History

Japan
- Name: Yu 3002
- Builder: Korea Machine Factory Boat Manufacturing Works, Inchon, Chosen (Korea)
- Fate: Sank in storm 1945

General characteristics Yu I type
- Type: Transport submarine
- Displacement: 274 long tons (278 t) surfaced; 346 long tons (352 t) submerged;
- Length: 41.40 m (135 ft 10 in) overall
- Beam: 3.90 m (12 ft 10 in)
- Draft: 3.00 m (9 ft 10 in)
- Propulsion: 2 × Hesselman engines; 300 kW (400 bhp) surfaced; 56 kW (75 shp) submerged; single shaft;
- Speed: 10 knots (19 km/h; 12 mph) surfaced; 4 knots (7.4 km/h; 4.6 mph) submerged;
- Range: 1,500 nmi (2,800 km; 1,700 mi) at 8 knots (15 km/h; 9.2 mph) surfaced; 32 nmi (59 km; 37 mi) at 4 knots (7.4 km/h; 4.6 mph) submerged;
- Test depth: 100 m (328 ft)
- Capacity: 24 tons freight or 40 troops
- Complement: 23
- Armament: 1 x deck gun

= Japanese submarine Yu 3002 =

Imperial Japanese Army Yu 3001-class submarine

Yu 3002 was an Imperial Japanese Army transport submarine, a unit of the Yu 3001 subclass of the Yu I type.
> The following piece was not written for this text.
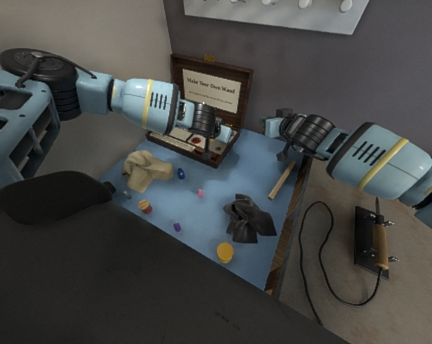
Constructed for use during World War II, she served in the waters of the Japanese archipelago and was lost in a storm in 1945.

==Construction==
In the final two years of World War II, the Imperial Japanese Army constructed transport submarines — officially the Type 3 submergence transport vehicle and known to the Japanese Army as the Maru Yu — with which to supply its isolated island garrisons in the Pacific. Only submarines of the Yu I type were completed and saw service. The Yu I type was produced in four subclasses, each produced by a different manufacturer and differing primarily in the design of their conning towers and details of their gun armament. None carried torpedoes or had torpedo tubes. Yu 3002 was a unit of the Yu 3001 subclass.

The Korea Machine Factory Boat Manufacturing Works (Chosen Kikan Seisakujo Jinsen Kojo Seizotai) constructed Yu 3002 at Inchon in Chosen, the Japanese name for Korea while Korea was under Japanese rule. Records of the details of the construction of Yu 3002 have not been discovered, but the lead unit of her subclass, her sister ship , entered service in August 1944.

One source claims the North Korea Machine Works (Kikai Seisakujo) at Wonsan, Korea, built all submarines of the Yu 3001 subclass.

==Service history==
Yu 3002 spent her operational career in Japanese home waters. Surviving records of the activities of Imperial Japanese Army submarines are fragmentary, and no records have been discovered describing her specific activities in support of any particular operation. She sank in a storm sometime in 1945.